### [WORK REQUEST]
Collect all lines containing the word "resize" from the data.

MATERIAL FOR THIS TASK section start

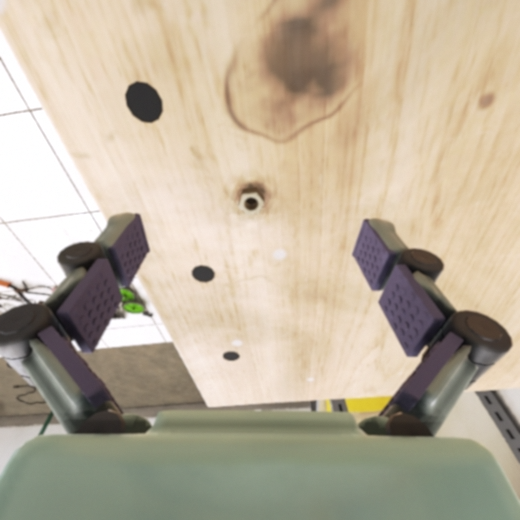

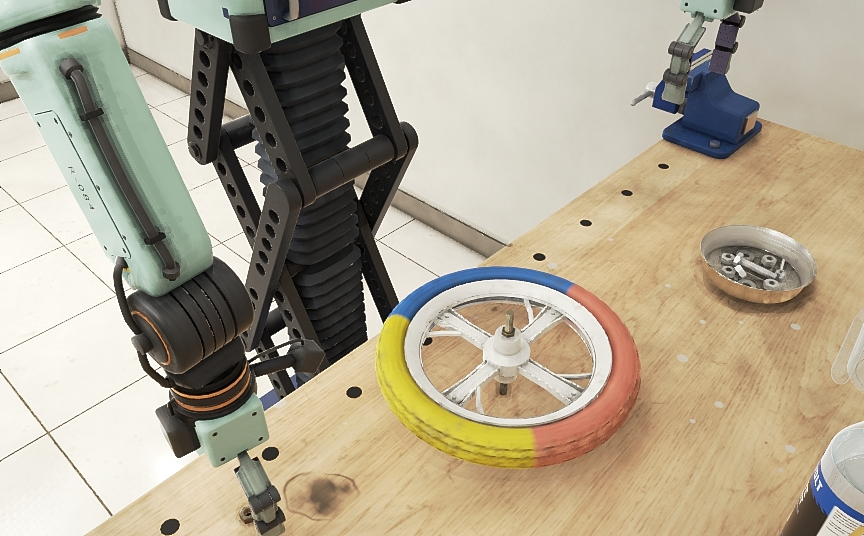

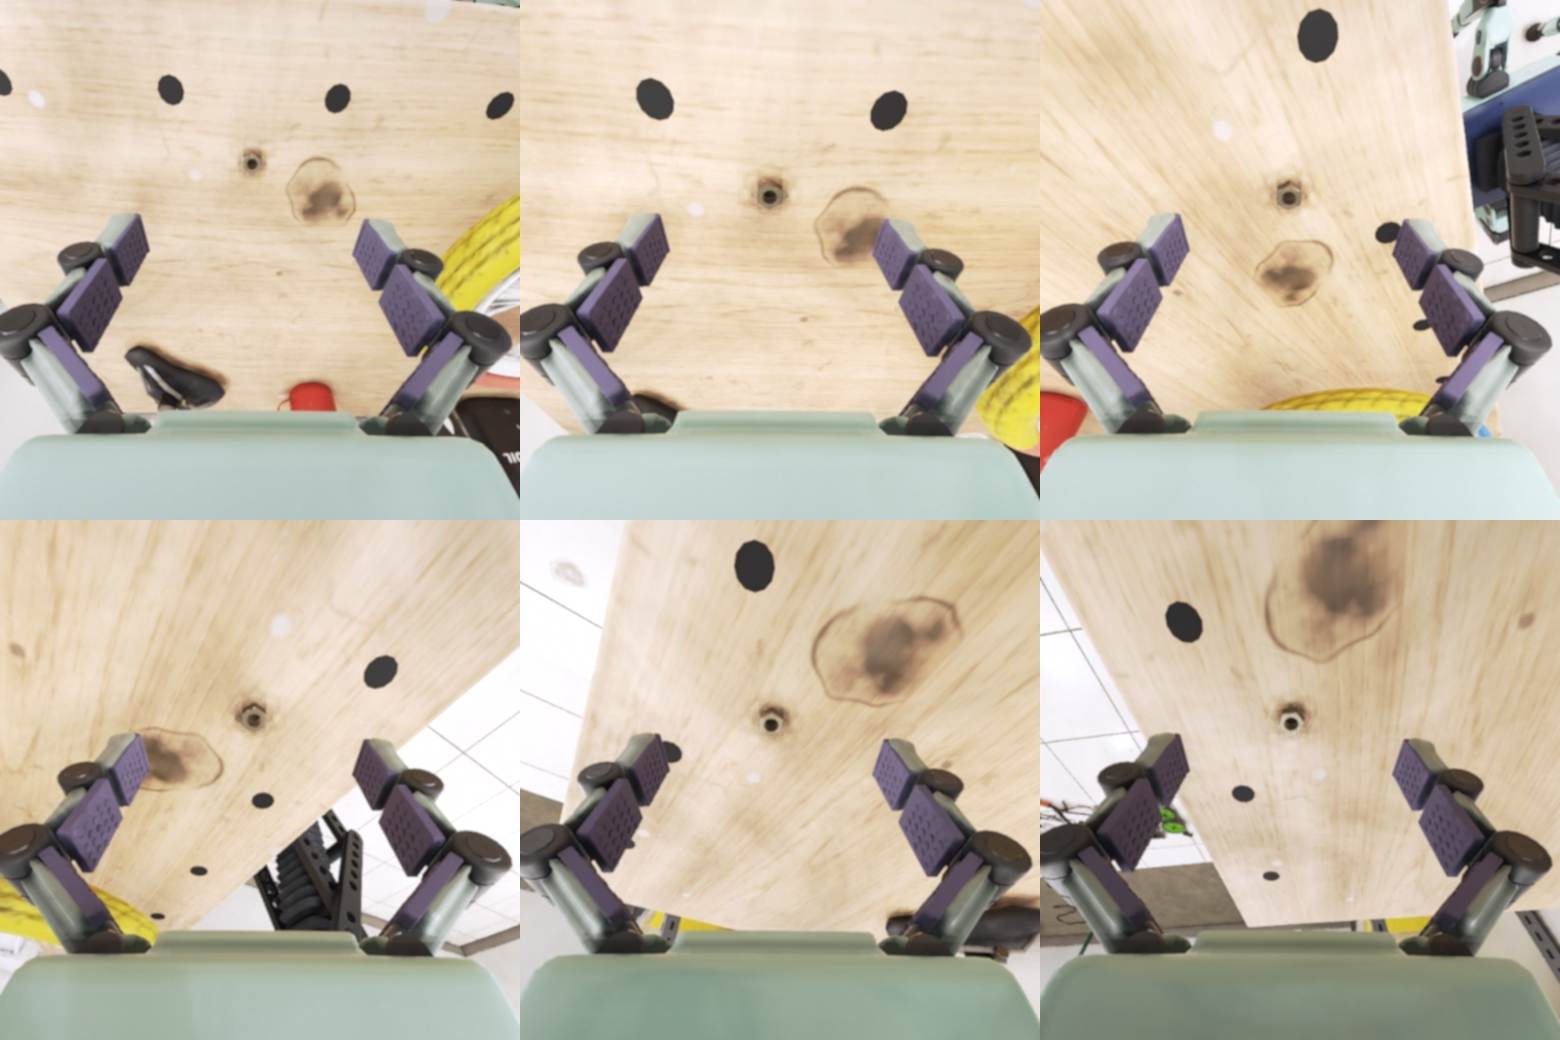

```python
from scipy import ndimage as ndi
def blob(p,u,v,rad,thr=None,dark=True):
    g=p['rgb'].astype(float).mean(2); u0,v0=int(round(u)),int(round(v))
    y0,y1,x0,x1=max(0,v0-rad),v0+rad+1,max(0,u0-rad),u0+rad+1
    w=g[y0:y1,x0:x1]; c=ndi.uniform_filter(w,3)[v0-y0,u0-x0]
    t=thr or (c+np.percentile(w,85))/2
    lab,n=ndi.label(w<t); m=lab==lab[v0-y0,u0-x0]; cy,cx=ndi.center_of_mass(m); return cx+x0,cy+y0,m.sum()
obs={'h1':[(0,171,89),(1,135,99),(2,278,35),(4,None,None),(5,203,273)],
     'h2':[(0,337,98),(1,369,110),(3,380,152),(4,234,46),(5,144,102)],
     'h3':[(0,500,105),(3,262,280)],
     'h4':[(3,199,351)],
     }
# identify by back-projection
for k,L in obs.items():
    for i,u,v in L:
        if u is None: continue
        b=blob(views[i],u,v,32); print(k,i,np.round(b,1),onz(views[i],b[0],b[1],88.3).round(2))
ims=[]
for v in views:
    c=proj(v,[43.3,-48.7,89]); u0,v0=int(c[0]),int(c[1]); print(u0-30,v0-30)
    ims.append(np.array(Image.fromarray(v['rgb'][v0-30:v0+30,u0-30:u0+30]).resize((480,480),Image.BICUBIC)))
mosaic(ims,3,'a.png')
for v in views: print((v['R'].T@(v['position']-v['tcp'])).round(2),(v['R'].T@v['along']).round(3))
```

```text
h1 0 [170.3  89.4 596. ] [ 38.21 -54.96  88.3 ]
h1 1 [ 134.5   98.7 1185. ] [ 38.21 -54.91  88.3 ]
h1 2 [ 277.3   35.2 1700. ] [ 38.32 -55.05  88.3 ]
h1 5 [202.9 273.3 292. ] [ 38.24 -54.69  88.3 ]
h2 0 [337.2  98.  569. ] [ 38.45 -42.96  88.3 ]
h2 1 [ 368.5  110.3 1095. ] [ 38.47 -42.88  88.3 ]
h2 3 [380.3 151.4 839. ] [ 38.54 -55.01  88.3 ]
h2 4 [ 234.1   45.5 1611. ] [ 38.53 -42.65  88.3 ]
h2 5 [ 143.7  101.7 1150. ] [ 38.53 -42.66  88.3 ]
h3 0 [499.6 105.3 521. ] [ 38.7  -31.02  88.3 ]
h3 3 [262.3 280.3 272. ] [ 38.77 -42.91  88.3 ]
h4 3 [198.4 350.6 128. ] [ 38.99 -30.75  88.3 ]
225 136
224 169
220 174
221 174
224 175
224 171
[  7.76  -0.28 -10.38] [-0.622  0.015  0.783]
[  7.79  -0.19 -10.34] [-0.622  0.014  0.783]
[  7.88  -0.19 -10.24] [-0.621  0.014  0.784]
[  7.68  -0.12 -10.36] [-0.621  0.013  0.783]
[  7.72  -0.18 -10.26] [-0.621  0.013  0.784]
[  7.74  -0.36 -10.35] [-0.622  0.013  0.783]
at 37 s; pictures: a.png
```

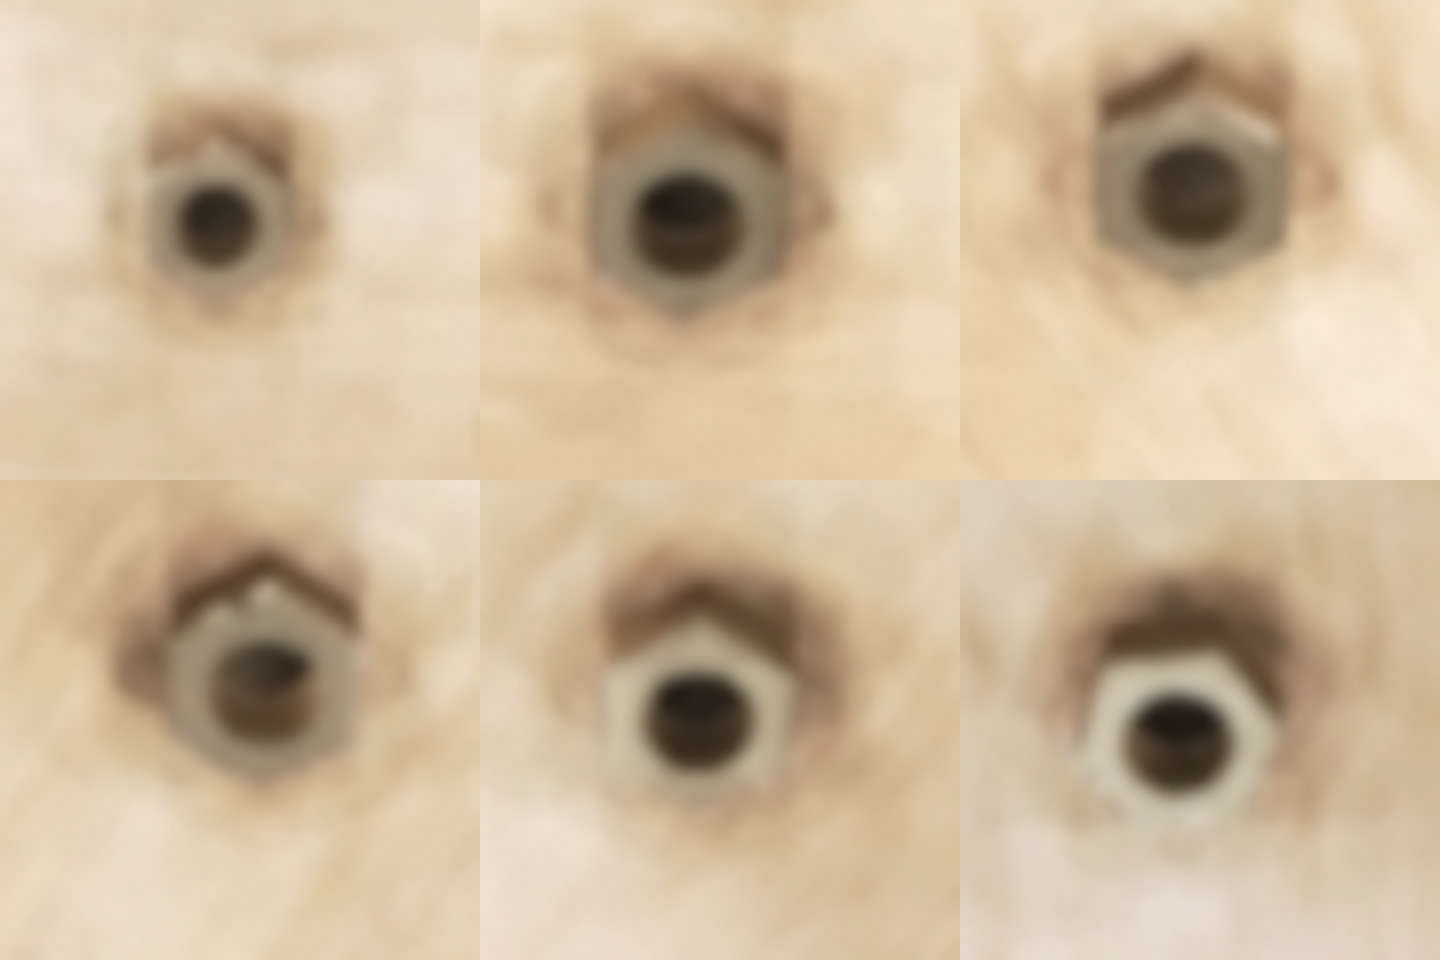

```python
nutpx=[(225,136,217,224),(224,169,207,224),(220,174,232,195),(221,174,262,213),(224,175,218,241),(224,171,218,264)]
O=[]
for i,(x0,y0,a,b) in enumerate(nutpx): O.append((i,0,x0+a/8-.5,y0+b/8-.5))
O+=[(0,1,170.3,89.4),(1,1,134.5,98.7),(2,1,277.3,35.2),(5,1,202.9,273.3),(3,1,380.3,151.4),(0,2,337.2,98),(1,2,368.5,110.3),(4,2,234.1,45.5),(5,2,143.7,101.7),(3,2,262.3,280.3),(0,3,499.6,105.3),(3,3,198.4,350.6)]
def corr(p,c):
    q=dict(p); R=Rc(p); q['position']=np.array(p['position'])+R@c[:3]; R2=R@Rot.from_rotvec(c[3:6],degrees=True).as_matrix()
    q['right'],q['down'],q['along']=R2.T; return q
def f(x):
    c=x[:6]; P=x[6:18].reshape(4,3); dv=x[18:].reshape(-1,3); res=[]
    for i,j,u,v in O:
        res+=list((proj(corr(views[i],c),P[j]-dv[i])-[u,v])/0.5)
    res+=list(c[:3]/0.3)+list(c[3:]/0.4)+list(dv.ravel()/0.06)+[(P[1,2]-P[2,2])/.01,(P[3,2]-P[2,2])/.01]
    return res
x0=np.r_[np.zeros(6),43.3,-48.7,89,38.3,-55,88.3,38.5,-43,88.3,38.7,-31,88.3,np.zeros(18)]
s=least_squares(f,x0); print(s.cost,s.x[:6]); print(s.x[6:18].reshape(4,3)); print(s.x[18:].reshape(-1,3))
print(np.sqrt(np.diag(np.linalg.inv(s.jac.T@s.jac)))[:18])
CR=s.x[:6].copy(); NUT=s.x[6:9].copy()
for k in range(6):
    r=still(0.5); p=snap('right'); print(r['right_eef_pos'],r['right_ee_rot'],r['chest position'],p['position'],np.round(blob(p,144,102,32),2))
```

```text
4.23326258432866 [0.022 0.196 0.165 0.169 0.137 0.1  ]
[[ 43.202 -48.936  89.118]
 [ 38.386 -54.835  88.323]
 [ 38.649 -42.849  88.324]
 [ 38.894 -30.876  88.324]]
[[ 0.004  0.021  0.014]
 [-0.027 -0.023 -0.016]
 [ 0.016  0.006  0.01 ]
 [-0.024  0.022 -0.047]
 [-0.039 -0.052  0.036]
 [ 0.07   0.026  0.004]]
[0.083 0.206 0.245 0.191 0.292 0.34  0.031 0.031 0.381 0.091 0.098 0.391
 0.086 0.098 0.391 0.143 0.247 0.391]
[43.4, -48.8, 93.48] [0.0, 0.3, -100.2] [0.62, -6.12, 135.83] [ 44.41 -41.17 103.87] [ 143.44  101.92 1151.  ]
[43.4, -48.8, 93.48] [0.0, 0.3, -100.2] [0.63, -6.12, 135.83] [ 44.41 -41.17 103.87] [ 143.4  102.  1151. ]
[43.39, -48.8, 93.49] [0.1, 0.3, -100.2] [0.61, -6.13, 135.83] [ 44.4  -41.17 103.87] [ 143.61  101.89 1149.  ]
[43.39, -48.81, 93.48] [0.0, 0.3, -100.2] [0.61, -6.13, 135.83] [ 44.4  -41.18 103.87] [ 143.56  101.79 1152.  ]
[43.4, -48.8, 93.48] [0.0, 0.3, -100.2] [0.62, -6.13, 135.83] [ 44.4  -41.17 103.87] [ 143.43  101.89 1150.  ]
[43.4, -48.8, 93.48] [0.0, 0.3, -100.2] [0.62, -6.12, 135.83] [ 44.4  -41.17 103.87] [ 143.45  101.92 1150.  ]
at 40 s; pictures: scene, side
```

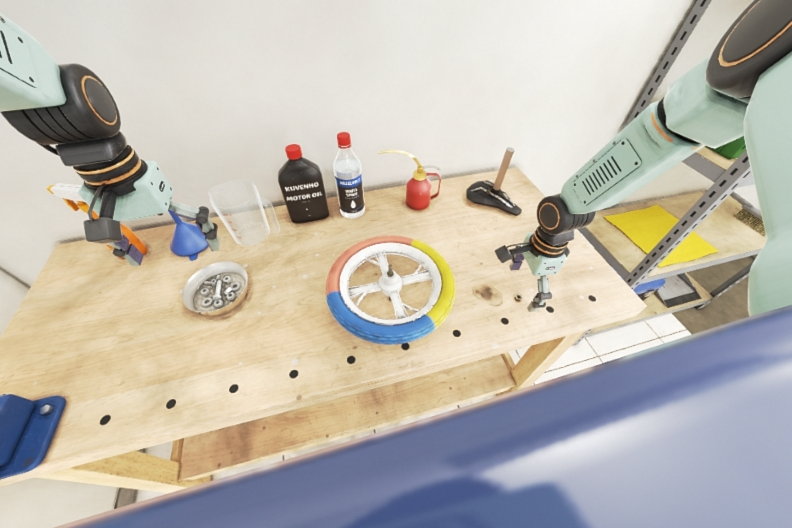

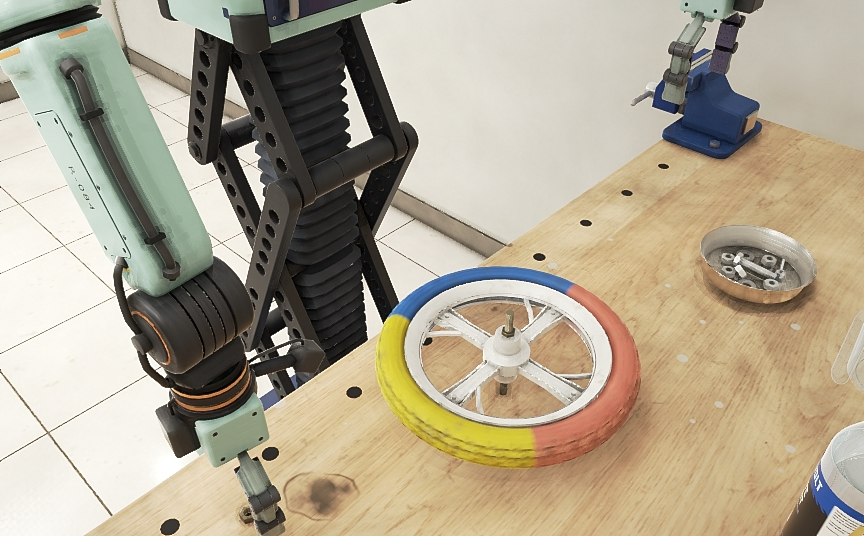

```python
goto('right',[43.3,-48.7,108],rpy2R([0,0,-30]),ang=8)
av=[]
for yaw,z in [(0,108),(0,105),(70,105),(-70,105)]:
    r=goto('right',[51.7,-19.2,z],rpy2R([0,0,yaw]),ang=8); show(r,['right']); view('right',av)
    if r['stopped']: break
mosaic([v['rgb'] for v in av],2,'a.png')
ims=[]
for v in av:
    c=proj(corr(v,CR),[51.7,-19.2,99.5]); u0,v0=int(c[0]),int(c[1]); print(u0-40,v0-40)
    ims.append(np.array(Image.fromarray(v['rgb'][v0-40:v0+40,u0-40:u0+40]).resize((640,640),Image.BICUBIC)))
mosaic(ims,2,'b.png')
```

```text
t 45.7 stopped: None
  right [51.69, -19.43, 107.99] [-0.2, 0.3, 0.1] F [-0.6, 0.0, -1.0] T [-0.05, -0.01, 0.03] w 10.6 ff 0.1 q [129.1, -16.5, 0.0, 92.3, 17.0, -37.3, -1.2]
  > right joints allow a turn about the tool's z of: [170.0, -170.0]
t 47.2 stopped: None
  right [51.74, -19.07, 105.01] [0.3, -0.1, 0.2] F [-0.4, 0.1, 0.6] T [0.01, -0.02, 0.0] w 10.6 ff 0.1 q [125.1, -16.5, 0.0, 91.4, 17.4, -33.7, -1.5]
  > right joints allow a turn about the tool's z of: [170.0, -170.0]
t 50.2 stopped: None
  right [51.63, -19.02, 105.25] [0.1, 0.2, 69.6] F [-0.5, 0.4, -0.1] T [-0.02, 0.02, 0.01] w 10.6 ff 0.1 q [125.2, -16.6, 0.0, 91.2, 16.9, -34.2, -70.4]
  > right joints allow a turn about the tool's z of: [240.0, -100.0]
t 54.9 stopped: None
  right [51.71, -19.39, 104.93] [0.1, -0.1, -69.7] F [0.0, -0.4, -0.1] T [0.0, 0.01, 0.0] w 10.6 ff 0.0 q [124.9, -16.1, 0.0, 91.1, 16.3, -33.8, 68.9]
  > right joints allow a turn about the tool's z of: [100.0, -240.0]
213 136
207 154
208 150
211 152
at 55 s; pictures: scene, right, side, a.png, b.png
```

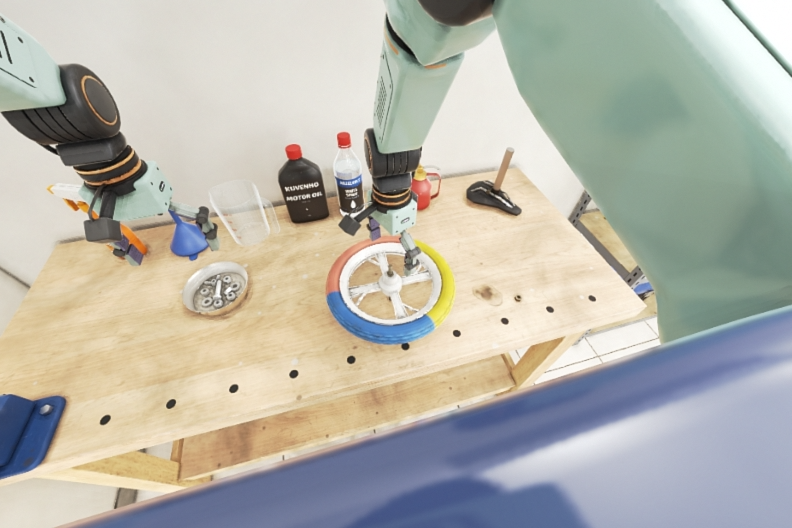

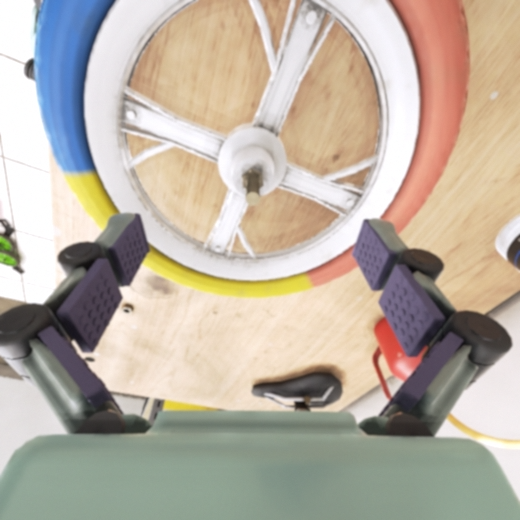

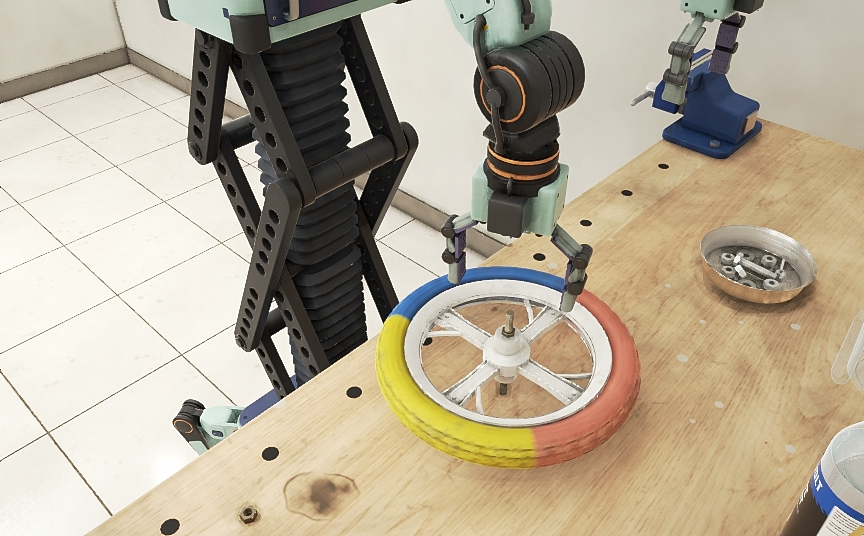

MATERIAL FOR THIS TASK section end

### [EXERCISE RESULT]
    ims.append(np.array(Image.fromarray(v['rgb'][v0-30:v0+30,u0-30:u0+30]).resize((480,480),Image.BICUBIC)))
    ims.append(np.array(Image.fromarray(v['rgb'][v0-40:v0+40,u0-40:u0+40]).resize((640,640),Image.BICUBIC)))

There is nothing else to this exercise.